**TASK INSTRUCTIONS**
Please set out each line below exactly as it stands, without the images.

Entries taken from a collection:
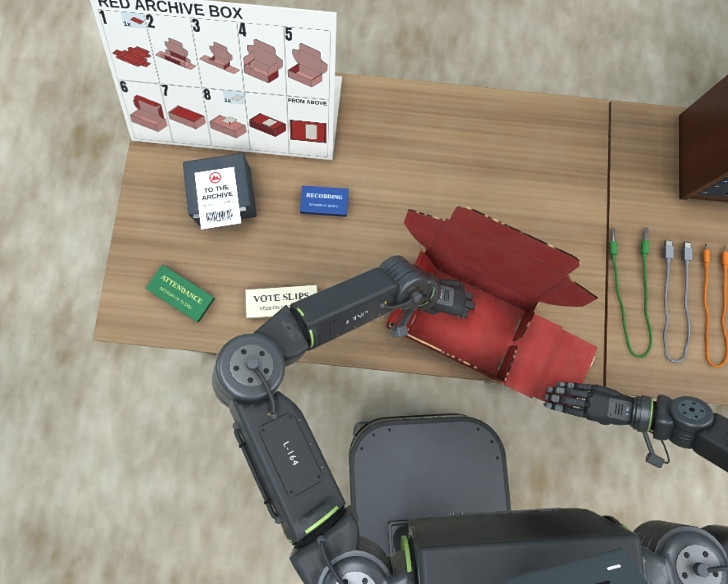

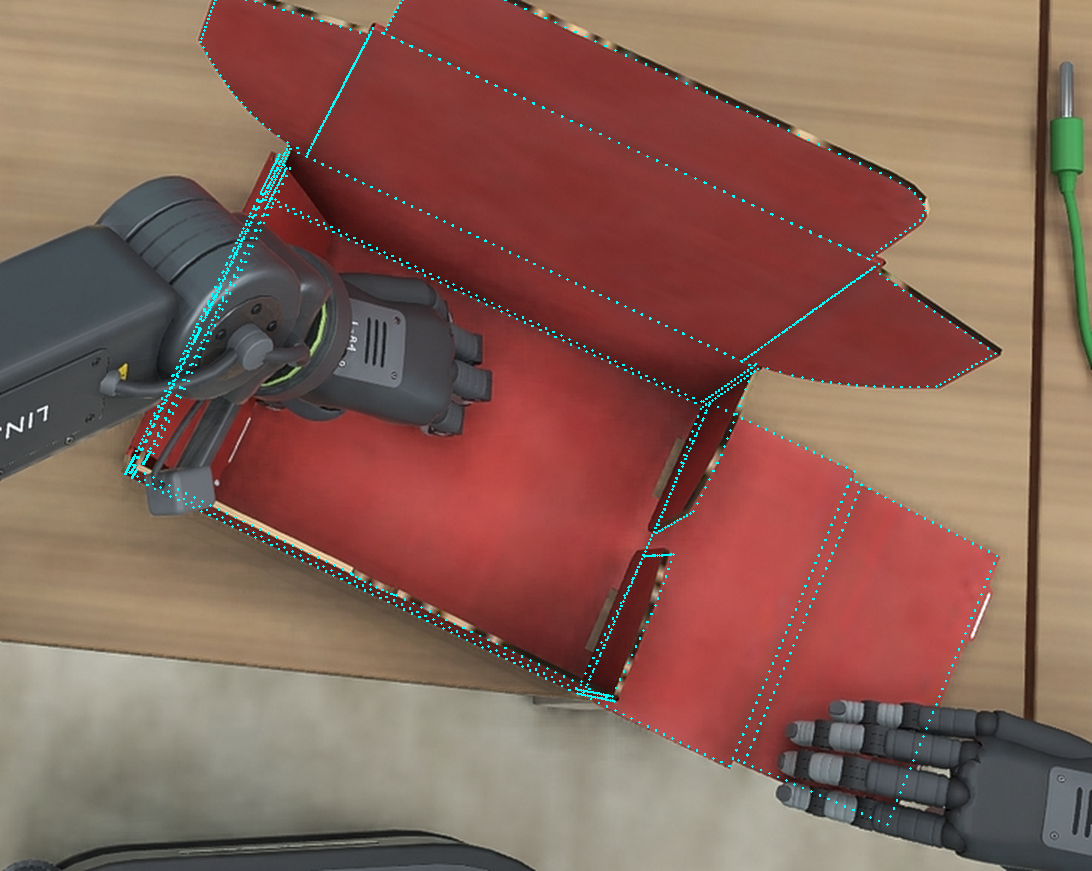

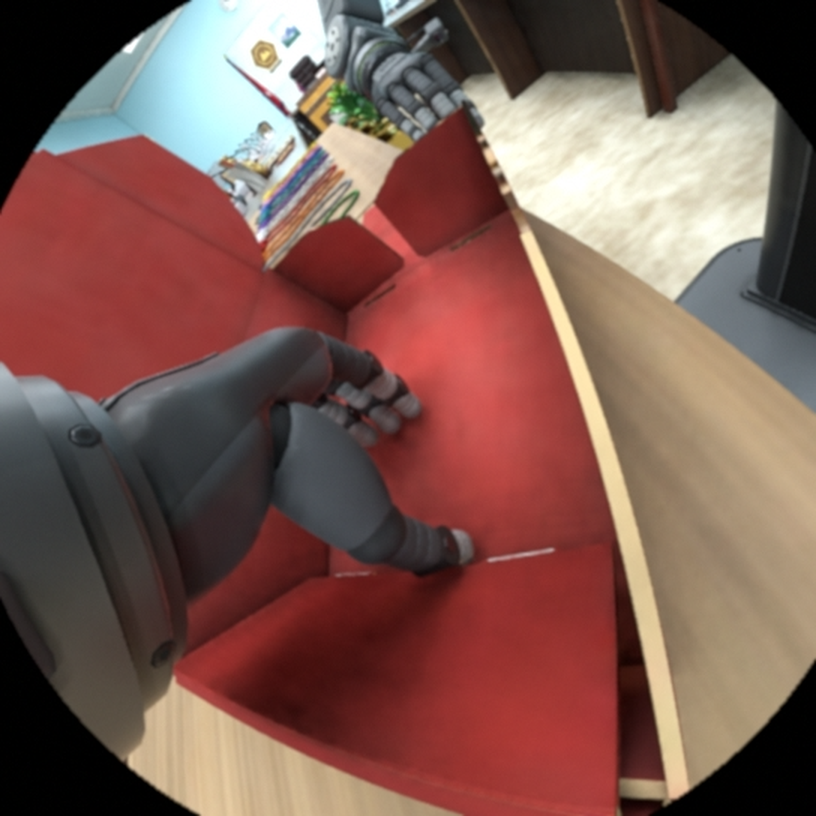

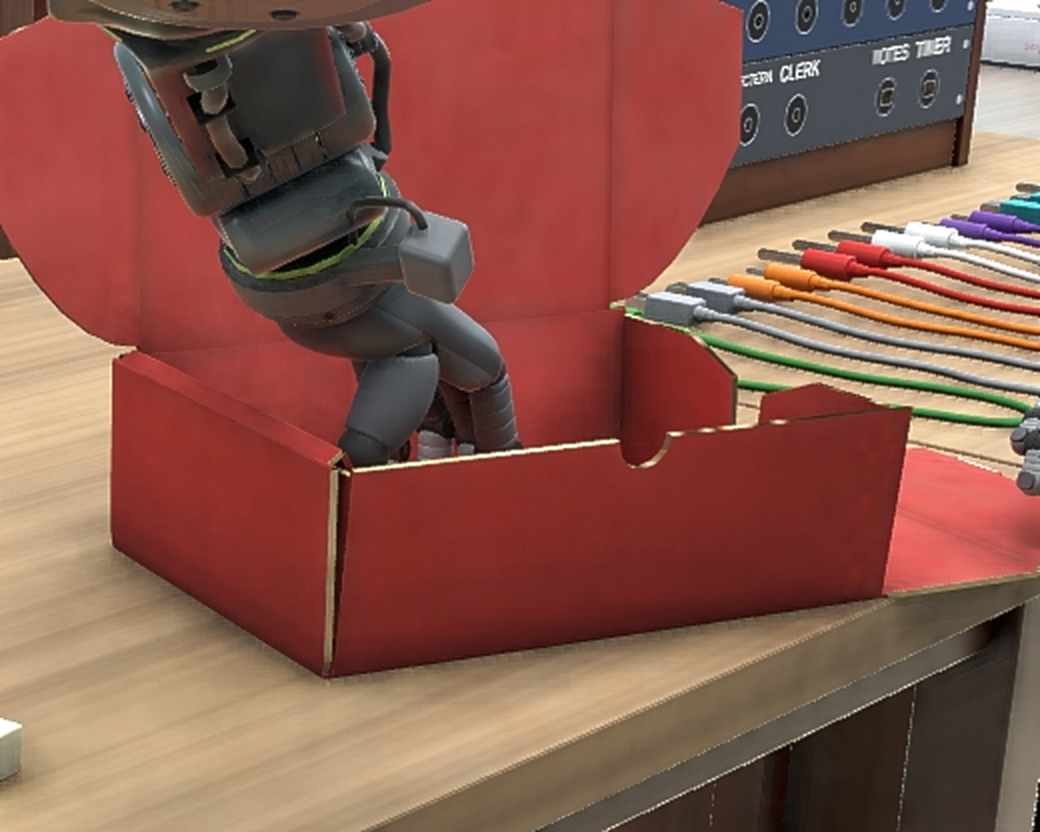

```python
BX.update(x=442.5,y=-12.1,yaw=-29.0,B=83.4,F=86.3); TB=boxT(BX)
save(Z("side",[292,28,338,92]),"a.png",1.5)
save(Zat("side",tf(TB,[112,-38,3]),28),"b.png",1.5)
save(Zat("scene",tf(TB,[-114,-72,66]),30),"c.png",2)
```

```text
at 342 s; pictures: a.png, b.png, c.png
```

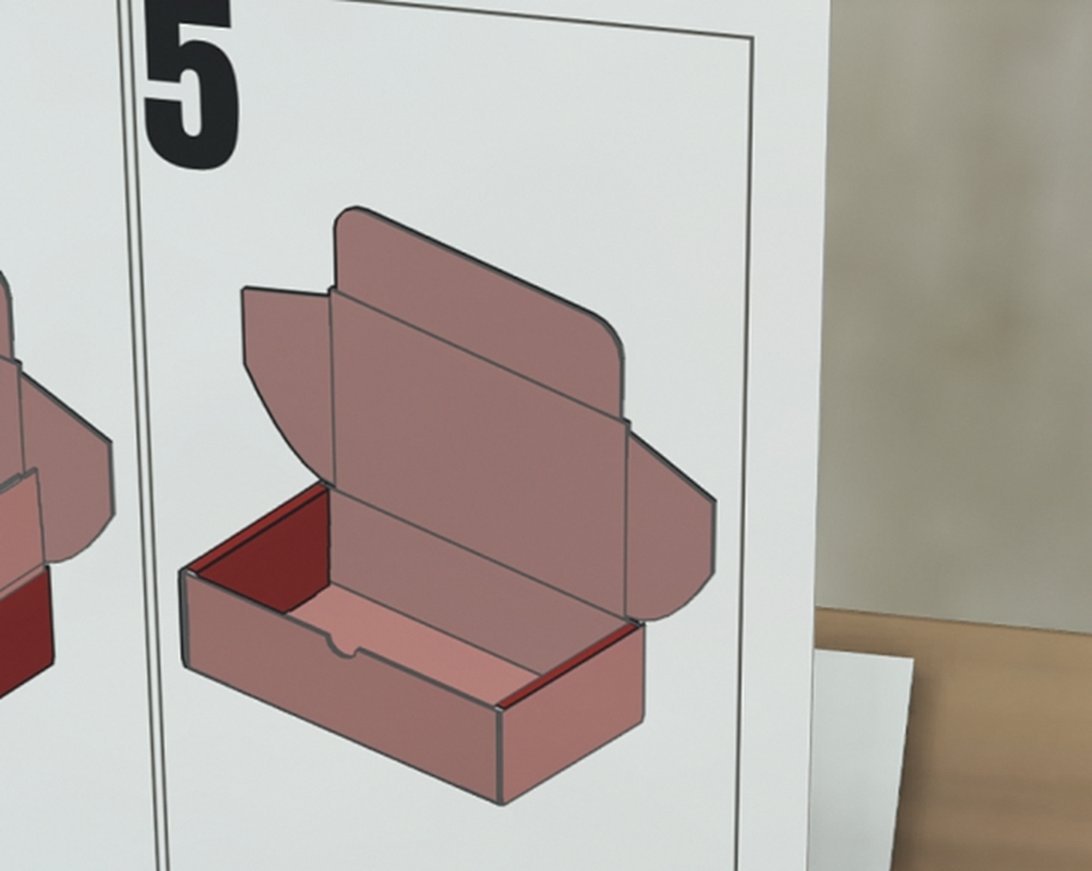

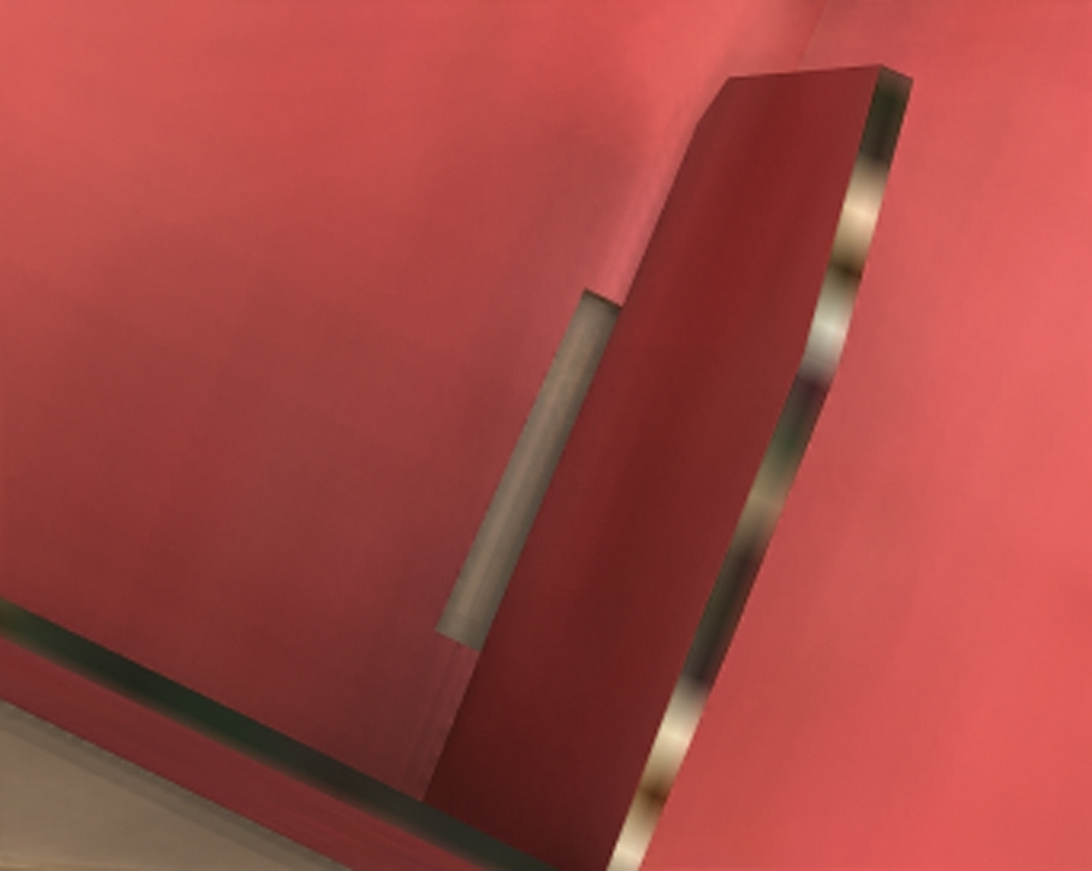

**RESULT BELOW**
```python
BX.update(x=442.5,y=-12.1,yaw=-29.0,B=83.4,F=86.3); TB=boxT(BX)
save(Z("side",[292,28,338,92]),"a.png",1.5)
save(Zat("side",tf(TB,[112,-38,3]),28),"b.png",1.5)
save(Zat("scene",tf(TB,[-114,-72,66]),30),"c.png",2)
```

```text
at 342 s; pictures: a.png, b.png, c.png
```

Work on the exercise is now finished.